Paul knows this – that the battle has been won and that Christ has prevailed. Tom Wright imagines it brilliantly when he compares Paul to a junior officer on a foggy battlefield. He knows that the battle is won overall, but he can’t see the bigger picture and from where he is, it still seems to be going on. The enemy are still fighting and so he needs to keep fighting back.
It is the same for us. We are saved, and yet the fight goes on. There is still evil and suffering in the world. Despite Paul’s image of armour and weapons though, this is not a physical fight. As Paul says, we are proclaiming a Gospel of peace.
That is scant consolation for those being oppressed, tortured or murdered by the Taliban, I suspect. Or those dying of hunger or disease in Haiti watching aid being embezzled by the powerful.
But we are not called to compel others into the way of peace and justice. We are not commanded to convert the world at the point of a sword. We cannot force others into our faith in God.

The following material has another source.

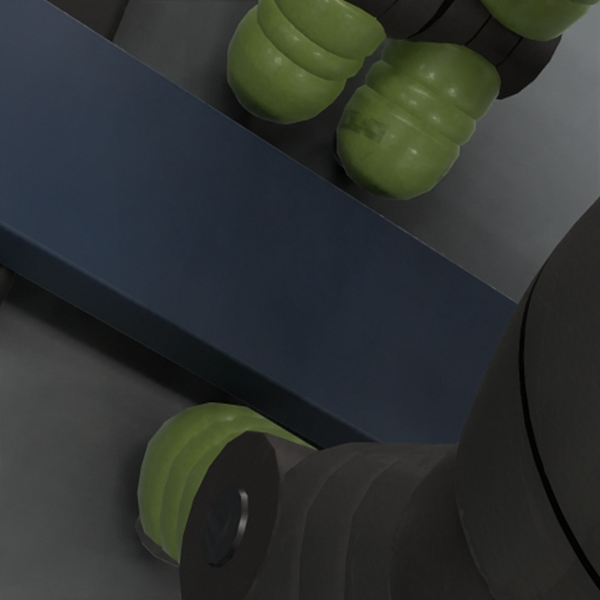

Paul knows this. He talks of armour and weapons to strengthen ourselves, not to defeat others. Indeed, we cannot ultimately defeat the powers of evil, because they are already defeated. Paul, in Ephesus, as elsewhere, is building a community of the righteous. Not the self-righteous, not the holier than though. But a community of those who are dedicating themselves to a Gospel of peace. Those who, in the Spirit are attempting to make the right choices. To be a beacon and to show people that there is a better way to live. Not perfect, by any means. But people who are trying to live in a better way. A Christian community is not a matter of quantity, but quality. We hear a lot about numerical growth of the church, or lack of it these days, but in our Gospel reading we see Jesus unconcerned about his disciples leaving him. It almost feels like he is encouraging it. It is about having the right people around him, not as many people as possible.
We cannot solve problems like Haiti or Afghanistan. Not directly. To even try is to enmesh ourselves in that cycle of power and abuse. What we can do best is to show the world that there is a better way of living – a way not of mastery, but of servanthood, not of taking but of giving, not of hating, but of loving.

The metaphor is apt for this passage in Ephesians, but we should not be distracted by the military metaphor. Paul himself says that we are to proclaim the gospel of peace, despite our warlike apparel.
The gospel of peace is not an easy idea, especially for those who are suffering.
Jesus’s disciples did not find his teachings easy. They were looking for physical freedom now, a kingdom of their own, the oppressors to be overthrown and brought low. That is not what Jesus was offering them, not because the Romans could not be overthrown, but because that wouldn’t solve the problem of sin. Israel had been free before. It had been a nation under God’s rule, but had rebelled against that freedom – using it to indulge in idolatry. Freedom had bred pride and rebellion, rather than justice and peace. The prophets had warned them, but they had rushed headlong into destruction and exile. The freedom of choice given to Adam and to Israel had had the same consequences.